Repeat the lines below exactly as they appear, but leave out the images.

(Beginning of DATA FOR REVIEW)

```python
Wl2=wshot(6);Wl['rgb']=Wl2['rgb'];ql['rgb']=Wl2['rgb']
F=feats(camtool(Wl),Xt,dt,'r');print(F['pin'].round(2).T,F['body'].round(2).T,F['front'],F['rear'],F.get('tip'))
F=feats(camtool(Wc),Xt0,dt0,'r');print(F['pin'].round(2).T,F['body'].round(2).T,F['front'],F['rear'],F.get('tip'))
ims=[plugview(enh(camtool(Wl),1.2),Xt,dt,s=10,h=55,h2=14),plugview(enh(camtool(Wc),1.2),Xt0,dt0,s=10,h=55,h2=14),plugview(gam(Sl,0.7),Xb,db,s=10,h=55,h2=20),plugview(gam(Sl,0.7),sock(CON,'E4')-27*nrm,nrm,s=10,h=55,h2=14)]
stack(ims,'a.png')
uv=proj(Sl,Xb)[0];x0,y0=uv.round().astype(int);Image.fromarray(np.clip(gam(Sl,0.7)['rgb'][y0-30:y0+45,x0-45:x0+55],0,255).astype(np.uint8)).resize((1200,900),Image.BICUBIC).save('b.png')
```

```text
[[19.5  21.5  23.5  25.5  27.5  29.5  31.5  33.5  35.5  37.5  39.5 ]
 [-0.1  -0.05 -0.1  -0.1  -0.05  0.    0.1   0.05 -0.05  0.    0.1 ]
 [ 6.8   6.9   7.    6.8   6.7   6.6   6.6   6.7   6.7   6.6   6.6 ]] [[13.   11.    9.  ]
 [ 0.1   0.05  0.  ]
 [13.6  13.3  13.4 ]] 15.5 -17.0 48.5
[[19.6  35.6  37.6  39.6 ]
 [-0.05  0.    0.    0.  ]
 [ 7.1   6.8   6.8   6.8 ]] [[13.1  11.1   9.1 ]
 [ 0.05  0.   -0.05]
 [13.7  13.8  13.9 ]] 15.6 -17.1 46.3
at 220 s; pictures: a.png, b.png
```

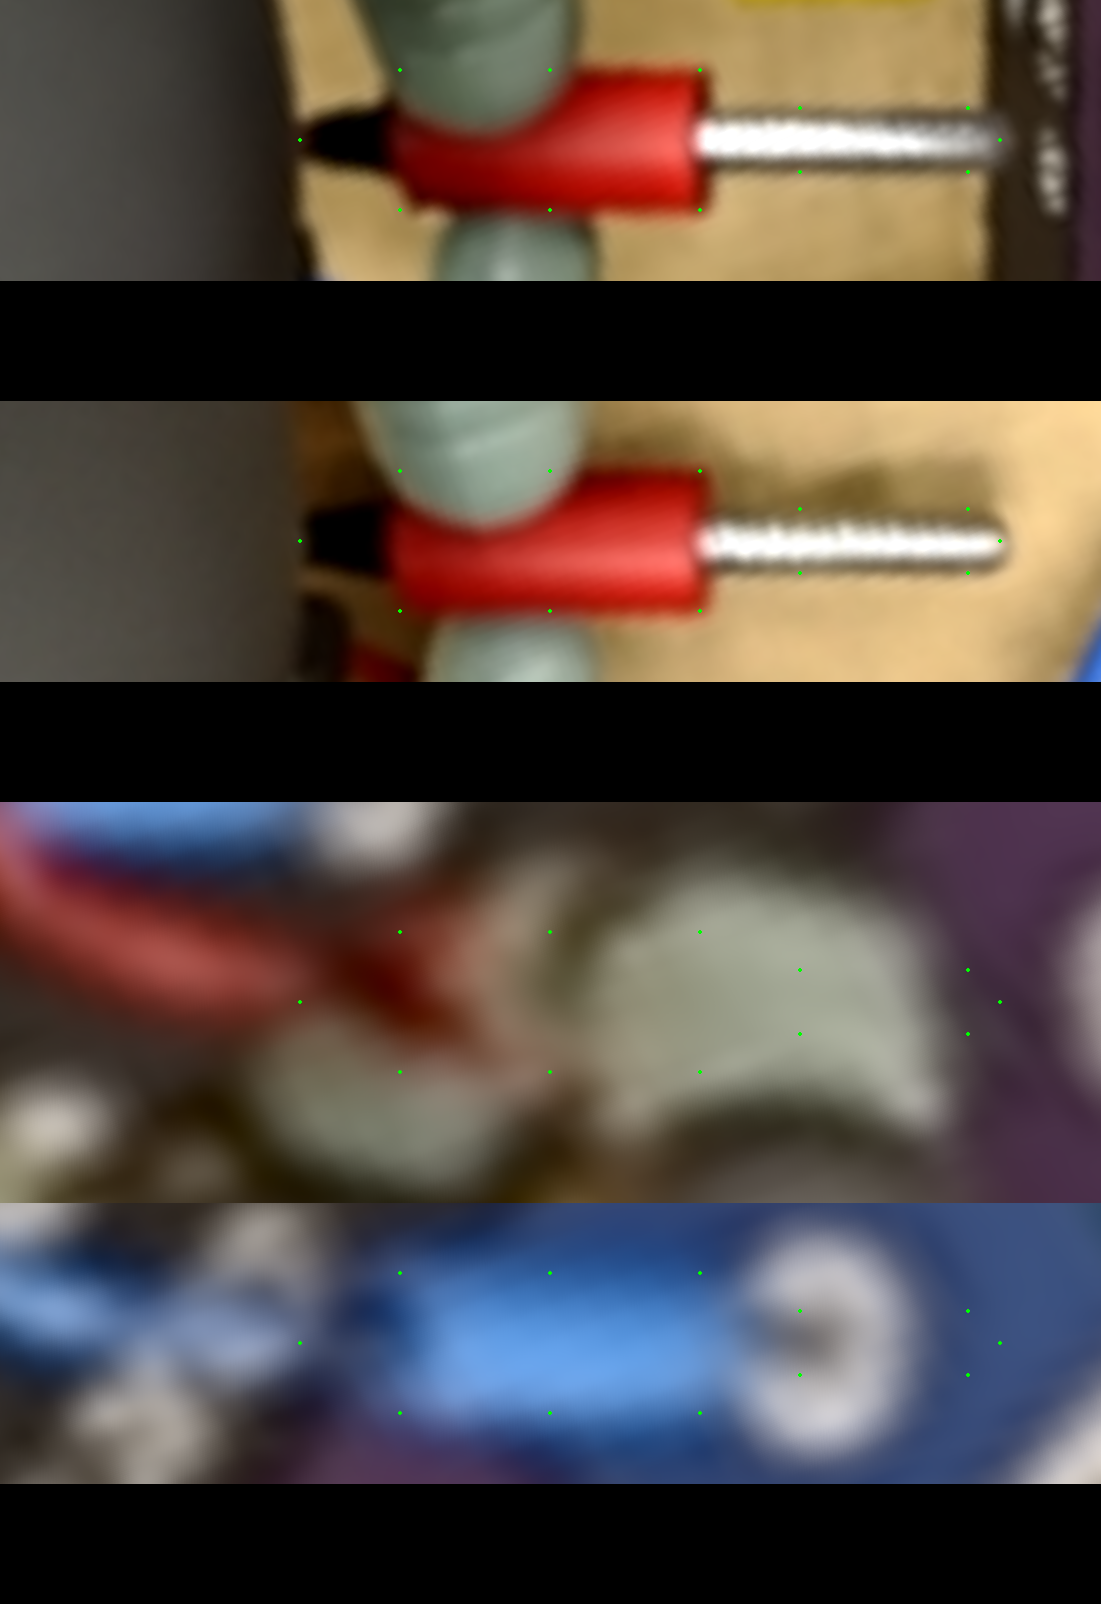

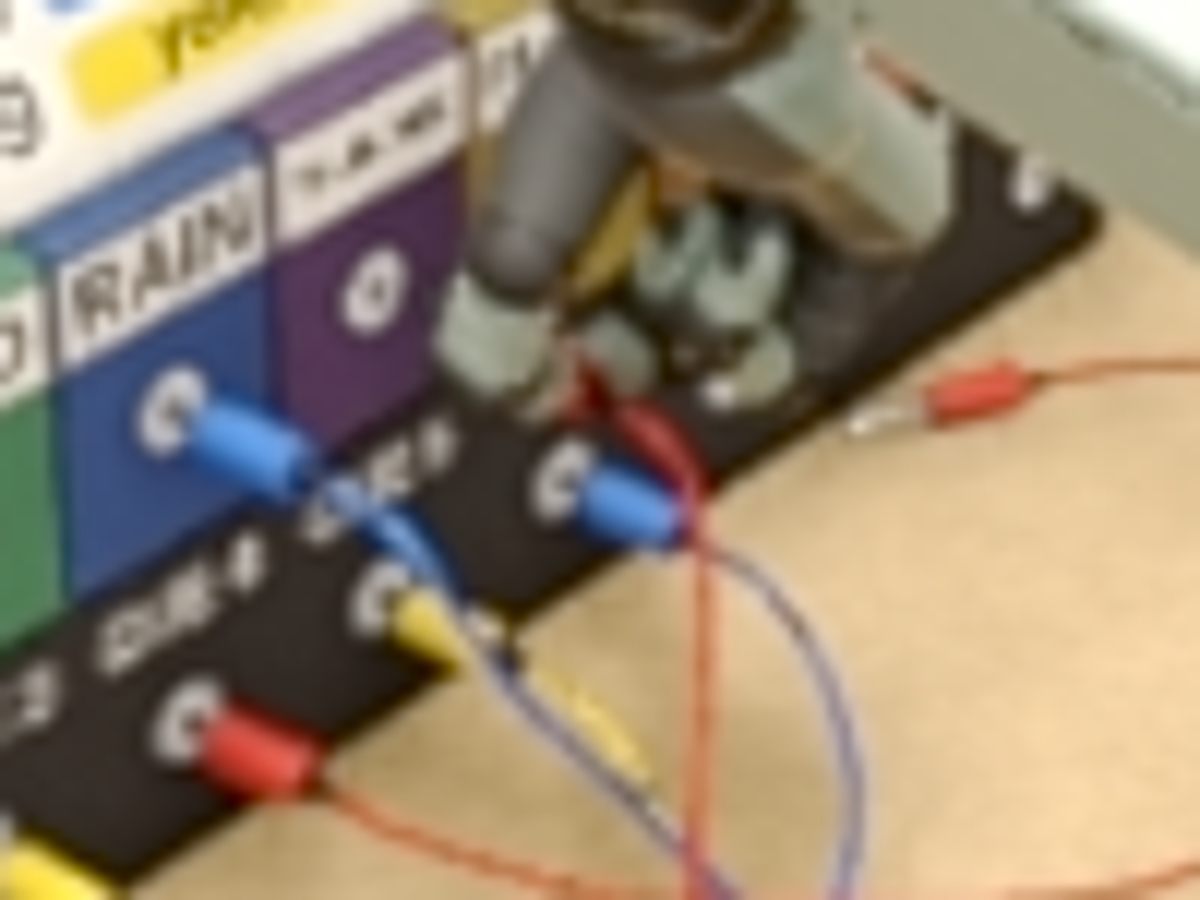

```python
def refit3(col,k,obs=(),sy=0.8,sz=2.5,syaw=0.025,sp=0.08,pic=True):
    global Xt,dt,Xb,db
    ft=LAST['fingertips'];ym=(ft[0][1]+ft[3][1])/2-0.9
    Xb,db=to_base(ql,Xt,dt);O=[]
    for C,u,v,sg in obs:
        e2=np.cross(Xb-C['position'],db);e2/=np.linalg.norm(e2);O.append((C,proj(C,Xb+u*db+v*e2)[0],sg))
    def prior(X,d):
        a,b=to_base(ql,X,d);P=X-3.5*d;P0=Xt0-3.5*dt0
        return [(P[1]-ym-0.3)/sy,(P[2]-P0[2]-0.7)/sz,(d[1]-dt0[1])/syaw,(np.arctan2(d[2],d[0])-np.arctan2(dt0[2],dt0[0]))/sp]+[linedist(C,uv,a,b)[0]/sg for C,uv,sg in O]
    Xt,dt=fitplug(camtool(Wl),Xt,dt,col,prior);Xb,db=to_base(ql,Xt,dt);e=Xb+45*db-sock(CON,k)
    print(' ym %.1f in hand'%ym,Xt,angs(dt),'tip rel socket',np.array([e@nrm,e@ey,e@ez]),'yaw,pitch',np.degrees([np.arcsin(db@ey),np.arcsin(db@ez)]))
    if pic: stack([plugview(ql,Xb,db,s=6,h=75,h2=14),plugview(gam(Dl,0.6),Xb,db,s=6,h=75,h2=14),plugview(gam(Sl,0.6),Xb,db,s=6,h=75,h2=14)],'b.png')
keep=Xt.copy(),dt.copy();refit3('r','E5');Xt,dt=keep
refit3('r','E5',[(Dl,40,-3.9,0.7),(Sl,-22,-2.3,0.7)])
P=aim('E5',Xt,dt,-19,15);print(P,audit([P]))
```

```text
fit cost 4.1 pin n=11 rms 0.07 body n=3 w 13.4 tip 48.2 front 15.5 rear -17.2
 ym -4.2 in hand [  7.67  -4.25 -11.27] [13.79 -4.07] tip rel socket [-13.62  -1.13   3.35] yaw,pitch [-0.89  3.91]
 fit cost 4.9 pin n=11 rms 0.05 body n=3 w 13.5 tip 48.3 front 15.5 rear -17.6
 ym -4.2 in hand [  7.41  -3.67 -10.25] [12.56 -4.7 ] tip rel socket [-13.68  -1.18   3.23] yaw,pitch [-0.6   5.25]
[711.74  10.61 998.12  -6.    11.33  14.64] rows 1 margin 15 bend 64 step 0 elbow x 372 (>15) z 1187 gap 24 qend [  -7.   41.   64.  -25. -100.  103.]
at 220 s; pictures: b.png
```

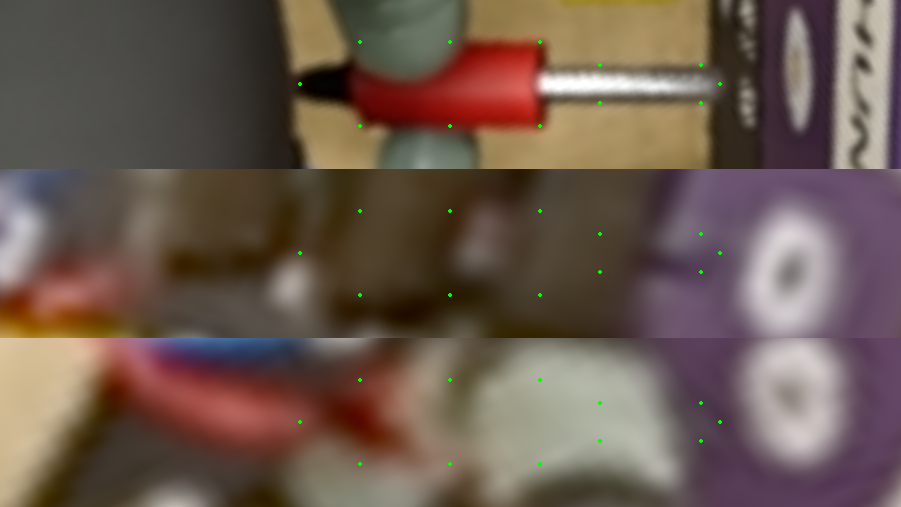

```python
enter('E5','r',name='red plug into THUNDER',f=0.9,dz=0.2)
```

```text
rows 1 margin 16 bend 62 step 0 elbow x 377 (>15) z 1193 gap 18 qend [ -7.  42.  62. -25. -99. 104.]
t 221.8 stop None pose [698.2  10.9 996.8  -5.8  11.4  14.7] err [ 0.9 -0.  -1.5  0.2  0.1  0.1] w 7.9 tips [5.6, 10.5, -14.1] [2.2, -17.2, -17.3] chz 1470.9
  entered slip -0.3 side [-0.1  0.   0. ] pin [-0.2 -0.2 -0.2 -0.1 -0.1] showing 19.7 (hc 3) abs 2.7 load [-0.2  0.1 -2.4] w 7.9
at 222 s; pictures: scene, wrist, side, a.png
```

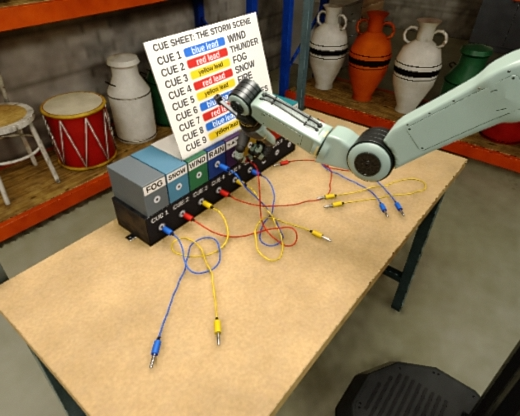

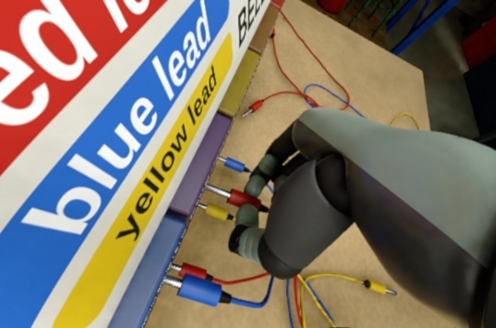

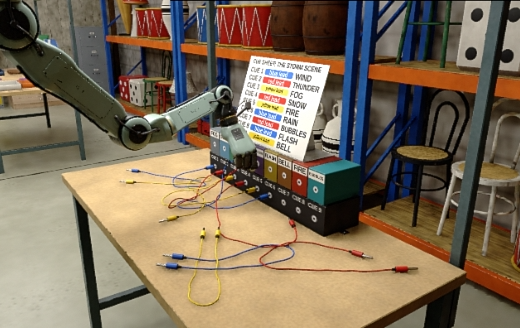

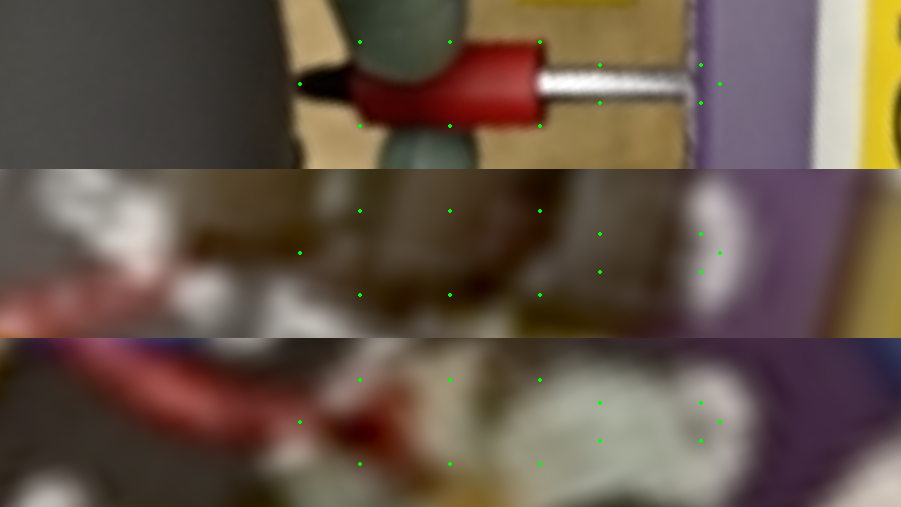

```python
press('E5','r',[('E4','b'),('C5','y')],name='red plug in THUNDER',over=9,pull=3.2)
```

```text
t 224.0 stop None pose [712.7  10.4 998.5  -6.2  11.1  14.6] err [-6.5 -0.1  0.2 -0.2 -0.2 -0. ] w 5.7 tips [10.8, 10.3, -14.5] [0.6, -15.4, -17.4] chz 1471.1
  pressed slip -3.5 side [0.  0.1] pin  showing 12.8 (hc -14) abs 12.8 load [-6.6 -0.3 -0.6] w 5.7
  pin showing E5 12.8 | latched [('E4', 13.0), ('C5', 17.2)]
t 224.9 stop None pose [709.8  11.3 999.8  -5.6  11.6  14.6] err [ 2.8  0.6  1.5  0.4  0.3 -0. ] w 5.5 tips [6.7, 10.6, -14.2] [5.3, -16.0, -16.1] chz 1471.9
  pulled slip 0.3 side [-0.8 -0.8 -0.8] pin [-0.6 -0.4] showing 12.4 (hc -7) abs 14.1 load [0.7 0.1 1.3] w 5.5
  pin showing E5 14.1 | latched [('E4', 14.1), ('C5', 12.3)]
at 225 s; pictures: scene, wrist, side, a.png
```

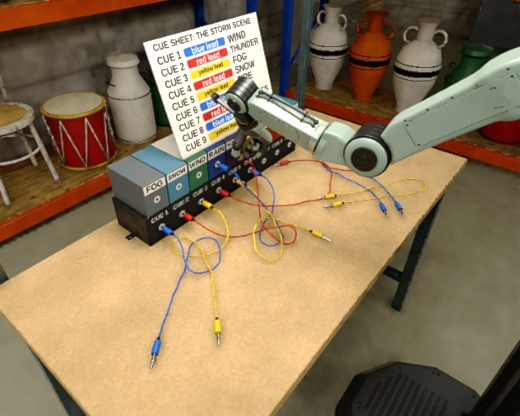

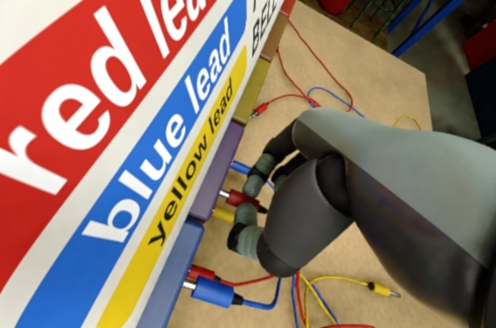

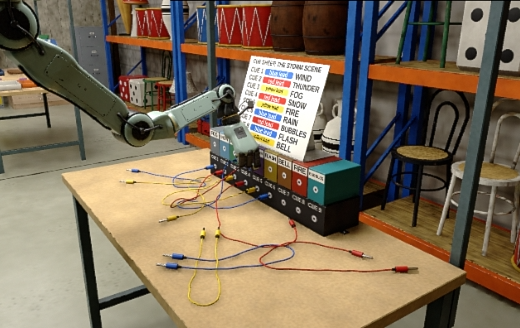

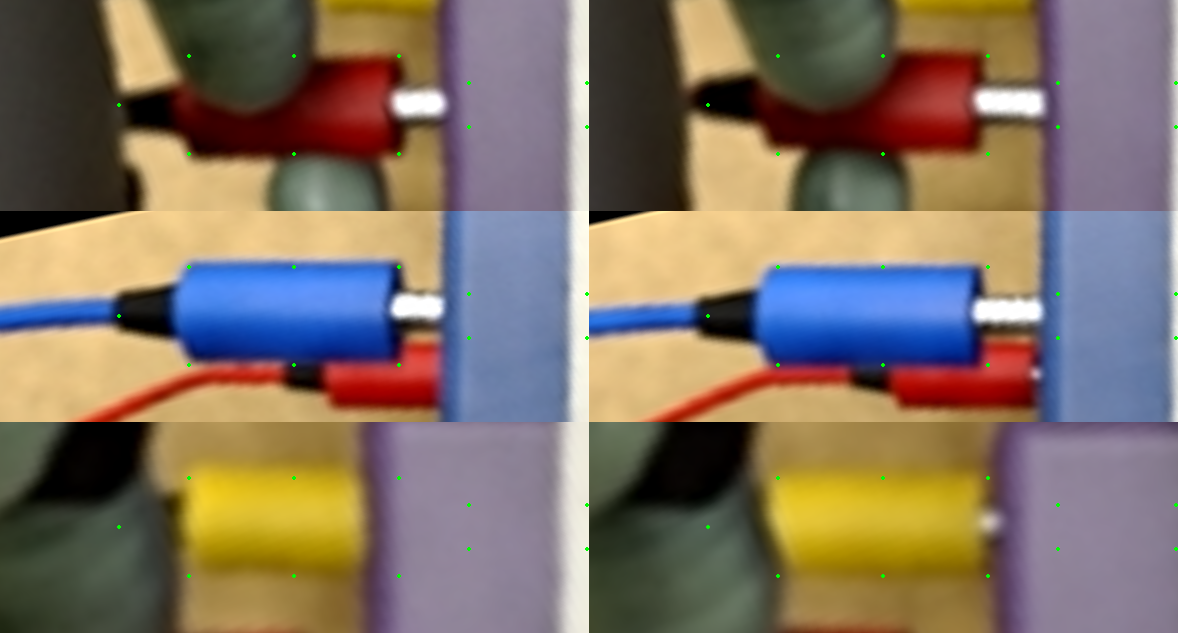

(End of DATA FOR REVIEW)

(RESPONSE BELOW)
```python
Wl2=wshot(6);Wl['rgb']=Wl2['rgb'];ql['rgb']=Wl2['rgb']
F=feats(camtool(Wl),Xt,dt,'r');print(F['pin'].round(2).T,F['body'].round(2).T,F['front'],F['rear'],F.get('tip'))
F=feats(camtool(Wc),Xt0,dt0,'r');print(F['pin'].round(2).T,F['body'].round(2).T,F['front'],F['rear'],F.get('tip'))
ims=[plugview(enh(camtool(Wl),1.2),Xt,dt,s=10,h=55,h2=14),plugview(enh(camtool(Wc),1.2),Xt0,dt0,s=10,h=55,h2=14),plugview(gam(Sl,0.7),Xb,db,s=10,h=55,h2=20),plugview(gam(Sl,0.7),sock(CON,'E4')-27*nrm,nrm,s=10,h=55,h2=14)]
stack(ims,'a.png')
uv=proj(Sl,Xb)[0];x0,y0=uv.round().astype(int);Image.fromarray(np.clip(gam(Sl,0.7)['rgb'][y0-30:y0+45,x0-45:x0+55],0,255).astype(np.uint8)).resize((1200,900),Image.BICUBIC).save('b.png')
```

```text
[[19.5  21.5  23.5  25.5  27.5  29.5  31.5  33.5  35.5  37.5  39.5 ]
 [-0.1  -0.05 -0.1  -0.1  -0.05  0.    0.1   0.05 -0.05  0.    0.1 ]
 [ 6.8   6.9   7.    6.8   6.7   6.6   6.6   6.7   6.7   6.6   6.6 ]] [[13.   11.    9.  ]
 [ 0.1   0.05  0.  ]
 [13.6  13.3  13.4 ]] 15.5 -17.0 48.5
[[19.6  35.6  37.6  39.6 ]
 [-0.05  0.    0.    0.  ]
 [ 7.1   6.8   6.8   6.8 ]] [[13.1  11.1   9.1 ]
 [ 0.05  0.   -0.05]
 [13.7  13.8  13.9 ]] 15.6 -17.1 46.3
at 220 s; pictures: a.png, b.png
```



```python
def refit3(col,k,obs=(),sy=0.8,sz=2.5,syaw=0.025,sp=0.08,pic=True):
    global Xt,dt,Xb,db
    ft=LAST['fingertips'];ym=(ft[0][1]+ft[3][1])/2-0.9
    Xb,db=to_base(ql,Xt,dt);O=[]
    for C,u,v,sg in obs:
        e2=np.cross(Xb-C['position'],db);e2/=np.linalg.norm(e2);O.append((C,proj(C,Xb+u*db+v*e2)[0],sg))
    def prior(X,d):
        a,b=to_base(ql,X,d);P=X-3.5*d;P0=Xt0-3.5*dt0
        return [(P[1]-ym-0.3)/sy,(P[2]-P0[2]-0.7)/sz,(d[1]-dt0[1])/syaw,(np.arctan2(d[2],d[0])-np.arctan2(dt0[2],dt0[0]))/sp]+[linedist(C,uv,a,b)[0]/sg for C,uv,sg in O]
    Xt,dt=fitplug(camtool(Wl),Xt,dt,col,prior);Xb,db=to_base(ql,Xt,dt);e=Xb+45*db-sock(CON,k)
    print(' ym %.1f in hand'%ym,Xt,angs(dt),'tip rel socket',np.array([e@nrm,e@ey,e@ez]),'yaw,pitch',np.degrees([np.arcsin(db@ey),np.arcsin(db@ez)]))
    if pic: stack([plugview(ql,Xb,db,s=6,h=75,h2=14),plugview(gam(Dl,0.6),Xb,db,s=6,h=75,h2=14),plugview(gam(Sl,0.6),Xb,db,s=6,h=75,h2=14)],'b.png')
keep=Xt.copy(),dt.copy();refit3('r','E5');Xt,dt=keep
refit3('r','E5',[(Dl,40,-3.9,0.7),(Sl,-22,-2.3,0.7)])
P=aim('E5',Xt,dt,-19,15);print(P,audit([P]))
```

```text
fit cost 4.1 pin n=11 rms 0.07 body n=3 w 13.4 tip 48.2 front 15.5 rear -17.2
 ym -4.2 in hand [  7.67  -4.25 -11.27] [13.79 -4.07] tip rel socket [-13.62  -1.13   3.35] yaw,pitch [-0.89  3.91]
 fit cost 4.9 pin n=11 rms 0.05 body n=3 w 13.5 tip 48.3 front 15.5 rear -17.6
 ym -4.2 in hand [  7.41  -3.67 -10.25] [12.56 -4.7 ] tip rel socket [-13.68  -1.18   3.23] yaw,pitch [-0.6   5.25]
[711.74  10.61 998.12  -6.    11.33  14.64] rows 1 margin 15 bend 64 step 0 elbow x 372 (>15) z 1187 gap 24 qend [  -7.   41.   64.  -25. -100.  103.]
at 220 s; pictures: b.png
```


```python
enter('E5','r',name='red plug into THUNDER',f=0.9,dz=0.2)
```

```text
rows 1 margin 16 bend 62 step 0 elbow x 377 (>15) z 1193 gap 18 qend [ -7.  42.  62. -25. -99. 104.]
t 221.8 stop None pose [698.2  10.9 996.8  -5.8  11.4  14.7] err [ 0.9 -0.  -1.5  0.2  0.1  0.1] w 7.9 tips [5.6, 10.5, -14.1] [2.2, -17.2, -17.3] chz 1470.9
  entered slip -0.3 side [-0.1  0.   0. ] pin [-0.2 -0.2 -0.2 -0.1 -0.1] showing 19.7 (hc 3) abs 2.7 load [-0.2  0.1 -2.4] w 7.9
at 222 s; pictures: scene, wrist, side, a.png
```





```python
press('E5','r',[('E4','b'),('C5','y')],name='red plug in THUNDER',over=9,pull=3.2)
```

```text
t 224.0 stop None pose [712.7  10.4 998.5  -6.2  11.1  14.6] err [-6.5 -0.1  0.2 -0.2 -0.2 -0. ] w 5.7 tips [10.8, 10.3, -14.5] [0.6, -15.4, -17.4] chz 1471.1
  pressed slip -3.5 side [0.  0.1] pin  showing 12.8 (hc -14) abs 12.8 load [-6.6 -0.3 -0.6] w 5.7
  pin showing E5 12.8 | latched [('E4', 13.0), ('C5', 17.2)]
t 224.9 stop None pose [709.8  11.3 999.8  -5.6  11.6  14.6] err [ 2.8  0.6  1.5  0.4  0.3 -0. ] w 5.5 tips [6.7, 10.6, -14.2] [5.3, -16.0, -16.1] chz 1471.9
  pulled slip 0.3 side [-0.8 -0.8 -0.8] pin [-0.6 -0.4] showing 12.4 (hc -7) abs 14.1 load [0.7 0.1 1.3] w 5.5
  pin showing E5 14.1 | latched [('E4', 14.1), ('C5', 12.3)]
at 225 s; pictures: scene, wrist, side, a.png
```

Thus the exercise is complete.